Landlord may revise the foregoing instructions and direct Tenant to pay rent to a different at any time during the Initial Term or any Renewal Term.

 

d.             Late Rent Payments. In addition to all of Landlord’s other rights and remedies as set forth herein including, but not limited to, the right to immediately and without notice declare this Agreement to be null, void, and of no further force or effect in the event the first Rent payment is not made to Landlord on or prior to the Commencement Date, if any payment provided for in this Lease shall be received by Landlord more than five (5) business days after the due date thereof, a late charge of five percent (5.0%) of the amount of such payment (the “Late Charge”) shall be immediately due to Landlord and shall accompany any such payment when made. In the event any such overdue payment is not made prior to the first day of the next calendar month, then Landlord may charge an additional Late Charge of ten percent (10.0%) of the amount of such unpaid payment for each additional month, or fraction thereof, during which any such payment remains past due. Landlord may refuse to accept any payment which is not accompanied by the applicable Late Charge. Landlord’s imposition of a Late Charge with respect to any payment at any time due hereunder shall not preclude Landlord from exercising any other rights and remedies of Landlord hereunder including, but not limited to, declaring an “Event of Default” (as such term is hereinafter defined) hereunder and thereafter pursuing any one or more of Landlord’s rights and remedies hereunder, at law, or in equity.

 

7.              Production Reports; Audit Rights.
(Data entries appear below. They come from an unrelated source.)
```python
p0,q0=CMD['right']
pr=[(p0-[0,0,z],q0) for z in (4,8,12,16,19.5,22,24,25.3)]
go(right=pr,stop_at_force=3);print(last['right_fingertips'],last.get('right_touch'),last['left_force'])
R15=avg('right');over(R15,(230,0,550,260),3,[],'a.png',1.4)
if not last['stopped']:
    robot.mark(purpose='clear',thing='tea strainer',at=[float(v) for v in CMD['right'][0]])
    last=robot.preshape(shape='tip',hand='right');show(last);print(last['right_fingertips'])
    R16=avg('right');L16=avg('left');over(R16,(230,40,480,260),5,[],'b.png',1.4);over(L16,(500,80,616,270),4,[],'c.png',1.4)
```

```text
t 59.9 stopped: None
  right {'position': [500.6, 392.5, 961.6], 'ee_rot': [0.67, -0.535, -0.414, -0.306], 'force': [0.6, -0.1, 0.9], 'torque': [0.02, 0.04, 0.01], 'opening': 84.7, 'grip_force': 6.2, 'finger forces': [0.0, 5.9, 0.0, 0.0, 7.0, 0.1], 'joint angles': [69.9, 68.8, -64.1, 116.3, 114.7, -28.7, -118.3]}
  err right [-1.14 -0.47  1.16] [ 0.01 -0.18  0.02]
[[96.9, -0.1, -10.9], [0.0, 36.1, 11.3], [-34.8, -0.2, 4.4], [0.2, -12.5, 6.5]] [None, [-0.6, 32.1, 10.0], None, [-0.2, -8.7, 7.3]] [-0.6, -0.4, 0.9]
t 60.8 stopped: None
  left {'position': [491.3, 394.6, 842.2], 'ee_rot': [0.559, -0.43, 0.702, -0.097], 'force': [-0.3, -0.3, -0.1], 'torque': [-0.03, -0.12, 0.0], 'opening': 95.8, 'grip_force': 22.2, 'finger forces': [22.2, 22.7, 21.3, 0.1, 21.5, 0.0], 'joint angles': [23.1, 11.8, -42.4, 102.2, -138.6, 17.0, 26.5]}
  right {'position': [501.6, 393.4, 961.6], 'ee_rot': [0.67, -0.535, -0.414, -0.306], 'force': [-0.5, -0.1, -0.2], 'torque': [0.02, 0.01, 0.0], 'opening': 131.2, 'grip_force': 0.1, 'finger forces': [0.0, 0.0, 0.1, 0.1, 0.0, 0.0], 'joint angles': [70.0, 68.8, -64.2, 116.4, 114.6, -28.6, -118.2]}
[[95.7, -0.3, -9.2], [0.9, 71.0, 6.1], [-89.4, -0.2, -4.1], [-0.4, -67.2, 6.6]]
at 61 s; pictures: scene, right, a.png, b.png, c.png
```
Tenant shall submit to Landlord monthly verified production reports for all production facilities on the Premises, signed by the Tenant’s Chief Operating Officer or by other authorized officer(s) of the Tenant, and verifying the total production on the Premises for the previous month (“Production Report(s)”). Landlord and its representative shall have the right to inspect and audit such Production Reports and to inspect Tenants books and records related to operation of the Tenant Improvements. Landlord shall give Tenant written notice seventy-two (72) hours before it intends to audit any Production Report.

 

8.              Use and Quiet Possession. The Premises shall be used solely for the operation and maintenance of facilities, including the Tenant Improvements, to process oil sands and other hydrocarbons and selling finished hydrocarbon products and byproducts, to store, process and treat such products, and for other lawful, associated purposes. Tenant agrees to comply with all applicable federal, state and local laws, ordinances and regulations (collectively, “Applicable Law”) with respect to the occupancy and use of the Premises by Tenant and all agents and employees of Tenant. Tenant shall not do or suffer to be done in or upon the Premises any act or thing which is or may be a nuisance and shall not use or permit others to use the Premises, or any part thereof, for any unlawful or immoral purposes. Landlord has the right to Lease the Premises to Tenant for the Term of this Lease and agrees that Tenant, upon paying the Rent and performing and observing the covenants and conditions to be performed and kept by it as provided in this Lease, shall have the peaceable and quiet possession of the Premises during the Term of this Lease. In the event the Landlord mortgages the Premises during the Term, then it shall cause its mortgagee to deliver a non-disturbance agreement to Tenant in a form satisfactory to Tenant, acting reasonably.

 

9.              Taxes. Landlord shall pay, or cause to be paid, when due, any and all real or personal property taxes associated with the Land and the Facility Equipment and all municipal or public assessments levied or assessed against the same and which become payable during the Lease Term. Landlord shall be responsible for payment of same to Uintah County at least ten (10) days prior to the applicable due date. Tenant may, on behalf of the Landlord, contest the amount of any such real or personal property taxes pursuant to the laws of the State of Utah. Notwithstanding anything herein to the contrary, in no event shall Landlord be required to pay Tenant’s federal and/or state income, personal property, franchise or estate taxes, receipt of income from the Premises or otherwise.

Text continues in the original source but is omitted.